Figure 2. Format 1 (Special case, assumes that Part B does not relocate)

Figure 3. Translation - Format 2
(1)
$D = \sqrt{{(d x)}^{2} + {(d y)}^{2} + {(d z)}^{2}}$

Where, $D$ is the distance moved by the part referenced on the INSTNCE entry, and dx, dy and dz are the distances moved by the part along the X, Y and Z axes.

Figure 4. Rotation - Format 1

Figure 5. Matching - Format 1

Figure 6. Format 1 (Special case - Part B does not relocate)

Figure 7. Mirroring - Format 1

In a 2D model, only two TYPE options are allowed: ROTATE and MIRROR. All grid points in the model should have the same Z coordinate. Rotation and mirroring are defined in the X-Y plane.

Table 1. Rotation in a 2D Model Defined in the X-Y Plane
(1)	(2)	(3)	(4)	(5)	(6)	(7)	(8)	(9)	(10)
RELOC	ID	ROTATE	GID1			ang_z

Table 2. Mirroring in a 2D Model Defined in the X-Y Plane
(1)	(2)	(3)	(4)	(5)	(6)	(7)	(8)	(9)	(10)
RELOC	ID	MIRROR	GIDA1	GIDA2

In special cases where a model is defined in the X-Y plane (or a plane parallel to the X-Y plane), all RELOC type options (MOVE, MATCH, ROTATE and MIRROR) are supported to relocate the part in the same plane in the same way as a 2 dimensional transformation. In such cases, simplified card formats are implemented to provide easier specifications of relocation.
Note: All grid points in the model should have the same Z coordinate.

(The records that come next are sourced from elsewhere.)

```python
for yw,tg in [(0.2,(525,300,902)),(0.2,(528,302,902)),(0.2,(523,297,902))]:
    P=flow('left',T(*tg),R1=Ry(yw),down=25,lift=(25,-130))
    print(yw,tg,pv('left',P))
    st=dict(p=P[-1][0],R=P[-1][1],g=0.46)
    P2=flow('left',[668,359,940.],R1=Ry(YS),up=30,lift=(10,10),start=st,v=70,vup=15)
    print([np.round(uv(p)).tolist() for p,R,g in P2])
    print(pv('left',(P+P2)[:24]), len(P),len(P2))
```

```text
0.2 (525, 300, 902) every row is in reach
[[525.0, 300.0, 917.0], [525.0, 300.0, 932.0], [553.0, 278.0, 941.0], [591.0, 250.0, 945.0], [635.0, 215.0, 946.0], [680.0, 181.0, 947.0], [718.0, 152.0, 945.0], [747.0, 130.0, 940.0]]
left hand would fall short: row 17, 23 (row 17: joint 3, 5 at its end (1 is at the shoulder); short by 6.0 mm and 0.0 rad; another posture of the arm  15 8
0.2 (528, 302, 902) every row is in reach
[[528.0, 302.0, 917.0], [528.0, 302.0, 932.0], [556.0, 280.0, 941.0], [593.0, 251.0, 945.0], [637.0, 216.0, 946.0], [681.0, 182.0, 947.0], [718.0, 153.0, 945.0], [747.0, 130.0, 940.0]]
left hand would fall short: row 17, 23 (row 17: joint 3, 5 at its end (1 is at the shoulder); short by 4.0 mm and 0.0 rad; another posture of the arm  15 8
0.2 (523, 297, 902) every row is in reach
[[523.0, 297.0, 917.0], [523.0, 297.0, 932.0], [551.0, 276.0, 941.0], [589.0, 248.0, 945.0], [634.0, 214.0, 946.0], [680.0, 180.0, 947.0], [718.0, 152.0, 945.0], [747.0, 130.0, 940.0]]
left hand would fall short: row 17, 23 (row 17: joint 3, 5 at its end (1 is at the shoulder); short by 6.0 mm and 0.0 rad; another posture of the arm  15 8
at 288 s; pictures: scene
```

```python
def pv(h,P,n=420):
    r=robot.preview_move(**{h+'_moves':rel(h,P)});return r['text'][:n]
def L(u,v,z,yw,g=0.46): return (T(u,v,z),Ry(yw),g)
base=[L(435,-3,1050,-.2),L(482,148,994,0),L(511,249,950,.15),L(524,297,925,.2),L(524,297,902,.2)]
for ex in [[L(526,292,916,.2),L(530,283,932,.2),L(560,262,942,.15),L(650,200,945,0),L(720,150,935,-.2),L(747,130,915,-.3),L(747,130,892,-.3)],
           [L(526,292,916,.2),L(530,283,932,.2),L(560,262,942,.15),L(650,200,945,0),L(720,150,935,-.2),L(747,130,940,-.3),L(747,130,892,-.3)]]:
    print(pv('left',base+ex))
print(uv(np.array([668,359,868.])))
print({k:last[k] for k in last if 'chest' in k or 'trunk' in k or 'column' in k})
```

Rotation and mirroring are defined in the X-Y plane.
Supported local entries in specific parts can be referenced by the use of "fully-qualified references" on RELOC entries in the model. A fully-qualified reference (PartName.number) is similar to the format of a numeric reference. PartName is the name of the part that contains the referenced local entry (part names are defined on the BEGIN Bulk Data Entry in the model). number is the identification number of a referenced local entry in the part PartName. See Parts and Instances in the User Guide for detailed information on the use of fully-qualified references.
Relocation is computed internally using initial locations of all GRIDs specified on the corresponding RELOC entry. It is not affected by any movement of parts due to the INSTNCE entry. For example, the entry RELOC, 5, aaa.1, bbb.2 does not indicate that parts aaa and bbb will be connected together after all the INSTNCE cards are processed.
For RELOC entries using GRID match (MATCH formats 1,2 and MIRROR formats 2,4), the starting configuration should match the ending configuration. That is, the distances between matched GRID's should be the same prior to and after relocation (for example, GIDA1, GIDA2 to GIDB1, GIDB2).